Articulation in the head, ears, limbs, and tail allows subtle posing, while hidden nods to Eevee’s many evolutionary forms add a playful layer of detail for longtime Pokémon Trainers. The compact size and approachable price point make this an appealing choice for both seasoned LEGO builders and newcomers intrigued by the mash-up of brick construction and Pokémon nostalgia.

Pikachu and Poké Ball Set

Stepping up in scale and ambition, the Pikachu and Poké Ball set takes center stage with a 2,050-piece count and a $199.99 retail price. This model revisits one of the franchise’s most iconic moments: Pikachu bursting from its Poké Ball, ready for action. The brick-built Pikachu captures that dynamic energy with fully posable ears and limbs, enabling display configurations ranging from a relaxed stance to an aggressive battle pose.

Its display stand features a stylized lightning motif that evokes the Electric-type’s signature power, and LEGO designers have subtly incorporated Pikachu’s Pokédex number, “25,” into the base, a detail that resonates with franchise history. Whether perched atop the Poké Ball or displayed mid-leap, this iteration of Pokémon’s mascot offers a dramatic and nostalgic showcase piece.

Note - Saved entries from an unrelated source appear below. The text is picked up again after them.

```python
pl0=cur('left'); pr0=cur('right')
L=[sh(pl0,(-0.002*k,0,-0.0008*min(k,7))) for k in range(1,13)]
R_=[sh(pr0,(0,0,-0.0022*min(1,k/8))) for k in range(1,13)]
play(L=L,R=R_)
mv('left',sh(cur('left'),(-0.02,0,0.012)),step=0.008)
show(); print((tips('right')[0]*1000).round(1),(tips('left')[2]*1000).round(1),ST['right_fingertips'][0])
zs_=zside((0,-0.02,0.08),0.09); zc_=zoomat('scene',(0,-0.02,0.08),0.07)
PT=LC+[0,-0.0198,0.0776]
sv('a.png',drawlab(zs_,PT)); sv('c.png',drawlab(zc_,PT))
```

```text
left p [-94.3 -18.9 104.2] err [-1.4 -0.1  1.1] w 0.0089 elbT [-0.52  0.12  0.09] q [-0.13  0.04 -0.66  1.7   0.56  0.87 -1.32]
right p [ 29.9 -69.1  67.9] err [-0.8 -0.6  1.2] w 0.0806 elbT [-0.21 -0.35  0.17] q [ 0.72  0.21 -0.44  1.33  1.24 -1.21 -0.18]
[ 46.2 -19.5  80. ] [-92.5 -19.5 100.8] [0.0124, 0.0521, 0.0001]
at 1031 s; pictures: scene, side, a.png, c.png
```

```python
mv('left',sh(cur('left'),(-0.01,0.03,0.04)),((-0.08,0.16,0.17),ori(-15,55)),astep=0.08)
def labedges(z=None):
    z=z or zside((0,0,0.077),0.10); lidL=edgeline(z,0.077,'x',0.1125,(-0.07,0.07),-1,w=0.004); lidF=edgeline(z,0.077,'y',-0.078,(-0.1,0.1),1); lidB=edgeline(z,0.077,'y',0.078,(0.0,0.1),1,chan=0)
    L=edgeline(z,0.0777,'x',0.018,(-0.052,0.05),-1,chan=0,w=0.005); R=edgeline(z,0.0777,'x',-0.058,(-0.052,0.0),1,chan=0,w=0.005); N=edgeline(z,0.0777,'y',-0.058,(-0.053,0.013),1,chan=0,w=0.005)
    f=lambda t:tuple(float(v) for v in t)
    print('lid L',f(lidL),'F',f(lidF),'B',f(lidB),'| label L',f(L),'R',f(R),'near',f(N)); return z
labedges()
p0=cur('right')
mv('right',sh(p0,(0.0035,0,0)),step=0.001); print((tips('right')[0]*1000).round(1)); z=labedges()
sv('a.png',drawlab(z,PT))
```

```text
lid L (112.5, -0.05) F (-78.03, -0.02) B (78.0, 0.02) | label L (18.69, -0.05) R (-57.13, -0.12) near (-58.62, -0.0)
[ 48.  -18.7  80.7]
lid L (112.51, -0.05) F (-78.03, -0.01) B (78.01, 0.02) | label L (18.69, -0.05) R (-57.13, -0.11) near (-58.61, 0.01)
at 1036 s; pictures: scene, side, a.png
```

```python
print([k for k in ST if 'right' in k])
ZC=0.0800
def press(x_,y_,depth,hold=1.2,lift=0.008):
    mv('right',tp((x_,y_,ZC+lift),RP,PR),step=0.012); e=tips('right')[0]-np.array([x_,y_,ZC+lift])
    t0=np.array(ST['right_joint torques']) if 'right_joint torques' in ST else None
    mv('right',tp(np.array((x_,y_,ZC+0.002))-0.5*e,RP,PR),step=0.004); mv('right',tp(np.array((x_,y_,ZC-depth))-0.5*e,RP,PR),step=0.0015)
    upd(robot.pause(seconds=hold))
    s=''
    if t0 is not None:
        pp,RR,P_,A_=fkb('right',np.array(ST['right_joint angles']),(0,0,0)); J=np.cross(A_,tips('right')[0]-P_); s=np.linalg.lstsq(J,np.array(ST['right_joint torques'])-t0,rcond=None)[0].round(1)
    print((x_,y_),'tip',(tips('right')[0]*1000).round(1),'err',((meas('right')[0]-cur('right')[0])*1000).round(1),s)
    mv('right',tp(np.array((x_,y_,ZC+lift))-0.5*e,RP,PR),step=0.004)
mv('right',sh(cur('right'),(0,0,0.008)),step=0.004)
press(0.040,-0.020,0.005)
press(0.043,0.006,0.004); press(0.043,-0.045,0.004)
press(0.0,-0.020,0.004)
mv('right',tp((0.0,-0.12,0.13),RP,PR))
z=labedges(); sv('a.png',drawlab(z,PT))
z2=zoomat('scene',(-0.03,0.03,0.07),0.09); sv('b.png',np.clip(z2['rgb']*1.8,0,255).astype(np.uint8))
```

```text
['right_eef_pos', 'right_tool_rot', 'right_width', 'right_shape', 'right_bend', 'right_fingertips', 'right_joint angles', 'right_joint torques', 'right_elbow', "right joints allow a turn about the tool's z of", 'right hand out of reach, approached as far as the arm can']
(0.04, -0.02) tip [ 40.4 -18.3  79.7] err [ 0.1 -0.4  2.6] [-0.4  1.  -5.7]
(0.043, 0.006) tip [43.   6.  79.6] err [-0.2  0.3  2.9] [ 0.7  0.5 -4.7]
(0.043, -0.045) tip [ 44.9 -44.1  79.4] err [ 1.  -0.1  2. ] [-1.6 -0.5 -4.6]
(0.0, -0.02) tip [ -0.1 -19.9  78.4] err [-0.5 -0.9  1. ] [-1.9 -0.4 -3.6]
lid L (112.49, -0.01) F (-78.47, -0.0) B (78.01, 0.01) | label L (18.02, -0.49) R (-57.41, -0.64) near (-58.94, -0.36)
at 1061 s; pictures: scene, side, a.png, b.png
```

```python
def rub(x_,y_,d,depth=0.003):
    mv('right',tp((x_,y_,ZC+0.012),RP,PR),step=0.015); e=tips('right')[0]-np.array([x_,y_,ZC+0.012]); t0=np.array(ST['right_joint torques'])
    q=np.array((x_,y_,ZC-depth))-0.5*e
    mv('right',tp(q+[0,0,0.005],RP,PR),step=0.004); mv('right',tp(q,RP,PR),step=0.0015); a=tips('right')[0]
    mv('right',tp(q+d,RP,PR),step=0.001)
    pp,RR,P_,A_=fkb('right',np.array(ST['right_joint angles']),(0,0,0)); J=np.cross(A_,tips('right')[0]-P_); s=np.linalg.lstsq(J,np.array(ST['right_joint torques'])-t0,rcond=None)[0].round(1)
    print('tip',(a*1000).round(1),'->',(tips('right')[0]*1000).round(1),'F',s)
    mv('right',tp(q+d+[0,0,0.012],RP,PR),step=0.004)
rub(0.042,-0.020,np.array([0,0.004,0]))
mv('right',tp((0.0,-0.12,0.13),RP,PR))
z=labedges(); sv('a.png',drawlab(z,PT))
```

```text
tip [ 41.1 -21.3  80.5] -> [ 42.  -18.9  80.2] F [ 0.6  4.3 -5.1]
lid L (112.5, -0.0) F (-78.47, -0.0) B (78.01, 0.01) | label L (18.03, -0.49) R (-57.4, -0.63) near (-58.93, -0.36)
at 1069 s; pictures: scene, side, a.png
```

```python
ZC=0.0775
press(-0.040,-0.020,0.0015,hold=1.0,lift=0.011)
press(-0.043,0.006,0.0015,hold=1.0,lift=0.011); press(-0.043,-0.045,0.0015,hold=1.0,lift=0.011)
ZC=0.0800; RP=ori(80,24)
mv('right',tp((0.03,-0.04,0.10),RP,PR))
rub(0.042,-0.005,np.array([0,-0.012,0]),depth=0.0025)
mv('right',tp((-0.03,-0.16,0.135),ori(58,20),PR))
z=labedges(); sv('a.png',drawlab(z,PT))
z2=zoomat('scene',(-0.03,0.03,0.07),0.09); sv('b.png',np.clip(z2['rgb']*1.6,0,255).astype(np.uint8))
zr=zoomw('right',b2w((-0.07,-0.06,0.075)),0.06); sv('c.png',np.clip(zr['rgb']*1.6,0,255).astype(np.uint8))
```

Venusaur, Charizard and Blastoise Diorama

At the top of the inaugural range is the Venusaur, Charizard and Blastoise diorama, a monumental build that celebrates the original Kanto starter Pokémon in their final evolutionary forms. With 6,838 pieces and a $649.99 price tag, this set is designed squarely for adult collectors and hardcore fans. Each Pokémon figure stands individually with its own articulation, allowing builders to pose Venusaur’s vines, Charizard’s wings, and Blastoise’s water cannons in varied stances.

The figures are proportioned to stand roughly 7 to 9 inches tall, and they sit upon a richly detailed multi-biome base that reflects their elemental identities. These include a leafy jungle for Venusaur, volcanic embers for Charizard, and aquatic textures for Blastoise. Scattered throughout the build are Easter eggs and environmental cues that reward close inspection, making this set a centerpiece worthy of display in any fan’s collection.

To sweeten the launch, LEGO is also offering limited extras tied to these sets. Buyers of the starter trio set during the first week of release can receive a Kanto Region Badge Collection as a gift with purchase, while LEGO Insiders will have access to a mini Pokémon Center build through reward redemption.